Amount of interest to be paid to bank each year = $80,000 * 0.10 = $8,000

In addition, Phil have to pay $7,000 per year as rent, have to buy supplies of $42,000 every year, hire an assistant for $35,000 per year and pay for utilities $25,000 per year.

These are explicit cost per year of Phil if he decides to buy pharmacy as these payments will be made by phil to outsiders for running the business.

However, Phil also have to invest $20,000 of his own in business as well.

This money at present is earning 6% interest.

So,

Foregone interest = $20,000 * 0.06 = $1,200

Thus, Phil have to forego interest of $1,200 every year if he buys pharmacy.

In his own pharmacy as well, Phil works for 6 days a week and 50 weeks in a year.

So, Phil works for total (6*50) 300 days in a year in his own pharmacy as well.

Each day Phil commutes 1.5 hours in direction to and from work. So, everday Phil will use 3 hour of his own time on travel.

This way, in a year, Phil uses (300 days * 3 hour) 900 hours of his own time on travel.

He value his own time at $9 per hour. So, for each hour of travel, it costs $9 to Phil as per his own estimate.

So,

Cost of travel in a year = 900 hours * $9 per hour

                                 = $8,100

Apart from this, Phil also have to forego $40,000 that he is earning as salary in his present job.
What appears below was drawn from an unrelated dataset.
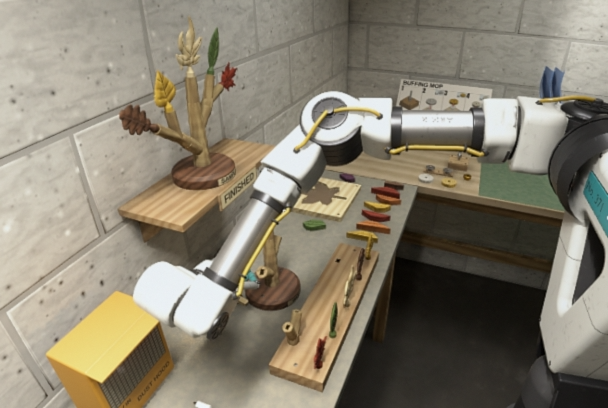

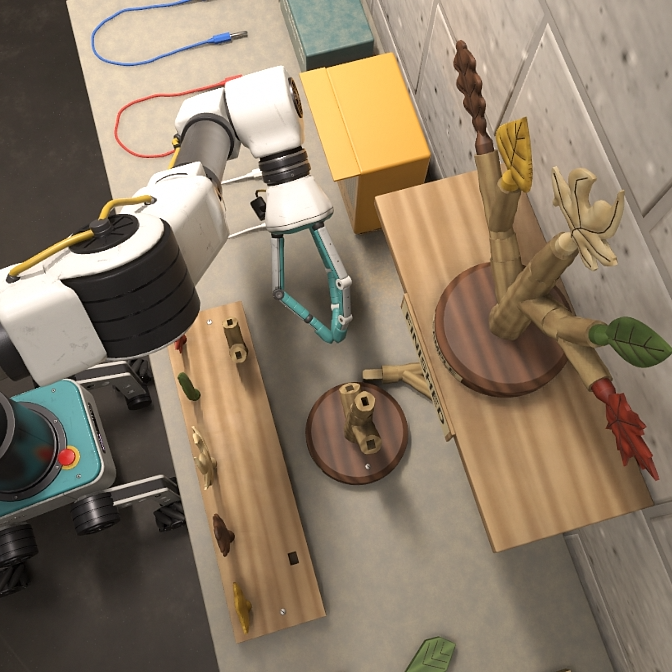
These three (foregone interest, cost of travel and salary forgone) are implicit costs as they are incurred by Phil on resources that he himself supplied.

Calculate Total explicit cost of Phil for one year of opening the pahrmacy -

Total explicit cost = Interest paid to bank + Rent + Supplies purchased + salary of assitant + Payment for utilites

                          = $8,000 + $7,000 + $42,000 + $35,000 + $25,000

                          = $117,000

Calculate Total implicit cost of Phil for one year of opening the pahrmacy -

Total implicit cost = Foregone interest + Cost of travel + salsy foregone

                          = $1,200 + $8,100 + $40,000

                          = $49,300

Calculate Total cost of Phil for one year of opening the pahrmacy -

Total Cost = Total explicit cost + Total implicit cost = $117,000 + $49,300 = $166,300

Calculate Economic earning of Phil for one year of opening the pahrmacy -

Economic earning = Total revenue - Total Cost = $200,000 - $166,300 = $33,700

Thus, for the first year only, if Phil decides to open up his own pharmacy,economic income (or economic profit) his pharmacy will earn is $33,700.

(c) In his current job, economic income of phil is $34,600.

If Phil takes up job offer 1, his economic income will be $57,300.

If Phil open his own pharmacy then his economic income for the first year will be $33,700.

As economic income of Phil is highest in job offer 1, Phil should swithch to the new job.